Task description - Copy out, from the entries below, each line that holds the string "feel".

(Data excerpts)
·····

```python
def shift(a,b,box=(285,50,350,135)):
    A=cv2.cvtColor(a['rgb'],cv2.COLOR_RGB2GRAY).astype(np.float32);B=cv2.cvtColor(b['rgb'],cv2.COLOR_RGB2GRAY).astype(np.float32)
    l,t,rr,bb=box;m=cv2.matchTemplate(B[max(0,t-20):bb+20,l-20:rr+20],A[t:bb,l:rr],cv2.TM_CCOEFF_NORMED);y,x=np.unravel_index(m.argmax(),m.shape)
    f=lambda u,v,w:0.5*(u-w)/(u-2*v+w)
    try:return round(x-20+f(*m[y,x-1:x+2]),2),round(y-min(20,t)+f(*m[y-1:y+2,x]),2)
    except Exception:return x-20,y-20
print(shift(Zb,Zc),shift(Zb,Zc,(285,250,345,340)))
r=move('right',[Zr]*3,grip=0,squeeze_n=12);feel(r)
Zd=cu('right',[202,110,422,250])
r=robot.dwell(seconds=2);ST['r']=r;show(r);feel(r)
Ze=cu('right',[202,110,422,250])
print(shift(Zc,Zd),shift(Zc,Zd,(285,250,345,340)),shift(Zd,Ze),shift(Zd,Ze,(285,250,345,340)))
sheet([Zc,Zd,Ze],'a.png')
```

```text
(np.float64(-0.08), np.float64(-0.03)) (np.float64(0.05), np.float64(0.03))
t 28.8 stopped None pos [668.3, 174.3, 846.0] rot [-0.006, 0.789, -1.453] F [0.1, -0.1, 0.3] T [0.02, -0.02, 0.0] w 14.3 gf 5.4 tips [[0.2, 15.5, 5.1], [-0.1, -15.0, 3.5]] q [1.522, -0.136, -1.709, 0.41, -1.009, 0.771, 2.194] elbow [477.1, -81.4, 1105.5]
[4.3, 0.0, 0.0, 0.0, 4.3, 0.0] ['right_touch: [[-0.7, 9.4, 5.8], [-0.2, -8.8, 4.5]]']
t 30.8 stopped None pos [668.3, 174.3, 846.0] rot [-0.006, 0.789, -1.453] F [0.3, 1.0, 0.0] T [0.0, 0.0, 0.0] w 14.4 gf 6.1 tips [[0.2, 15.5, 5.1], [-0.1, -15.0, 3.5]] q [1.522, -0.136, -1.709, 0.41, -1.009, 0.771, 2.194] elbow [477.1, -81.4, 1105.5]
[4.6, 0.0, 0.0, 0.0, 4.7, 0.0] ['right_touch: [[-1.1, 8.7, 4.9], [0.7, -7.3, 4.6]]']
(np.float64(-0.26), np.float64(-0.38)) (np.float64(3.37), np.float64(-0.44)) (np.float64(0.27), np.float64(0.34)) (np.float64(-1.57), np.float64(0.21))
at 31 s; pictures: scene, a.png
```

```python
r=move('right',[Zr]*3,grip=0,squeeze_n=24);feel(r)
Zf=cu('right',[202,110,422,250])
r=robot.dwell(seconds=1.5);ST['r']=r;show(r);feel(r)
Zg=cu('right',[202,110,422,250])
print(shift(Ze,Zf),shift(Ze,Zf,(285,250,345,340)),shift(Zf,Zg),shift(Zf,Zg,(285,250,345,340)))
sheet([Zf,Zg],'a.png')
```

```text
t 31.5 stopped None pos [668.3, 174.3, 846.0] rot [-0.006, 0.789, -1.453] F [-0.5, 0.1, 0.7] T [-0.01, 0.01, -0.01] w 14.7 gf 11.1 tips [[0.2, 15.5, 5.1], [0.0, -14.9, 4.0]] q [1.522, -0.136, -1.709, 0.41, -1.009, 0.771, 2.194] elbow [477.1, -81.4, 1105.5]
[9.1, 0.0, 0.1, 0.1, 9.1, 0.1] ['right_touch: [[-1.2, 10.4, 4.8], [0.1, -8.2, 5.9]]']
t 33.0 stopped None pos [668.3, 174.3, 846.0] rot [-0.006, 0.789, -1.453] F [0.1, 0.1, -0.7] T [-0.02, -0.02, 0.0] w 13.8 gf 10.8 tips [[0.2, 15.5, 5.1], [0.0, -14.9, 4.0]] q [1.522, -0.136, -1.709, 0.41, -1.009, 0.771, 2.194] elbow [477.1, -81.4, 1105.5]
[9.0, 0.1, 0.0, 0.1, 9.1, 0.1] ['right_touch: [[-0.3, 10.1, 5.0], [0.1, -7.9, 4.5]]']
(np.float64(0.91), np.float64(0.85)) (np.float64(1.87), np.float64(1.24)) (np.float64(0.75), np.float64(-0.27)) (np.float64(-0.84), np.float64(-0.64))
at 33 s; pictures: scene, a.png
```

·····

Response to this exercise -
r=move('right',[Zr]*3,grip=0,squeeze_n=12);feel(r)
r=robot.dwell(seconds=2);ST['r']=r;show(r);feel(r)
r=move('right',[Zr]*3,grip=0,squeeze_n=24);feel(r)
r=robot.dwell(seconds=1.5);ST['r']=r;show(r);feel(r)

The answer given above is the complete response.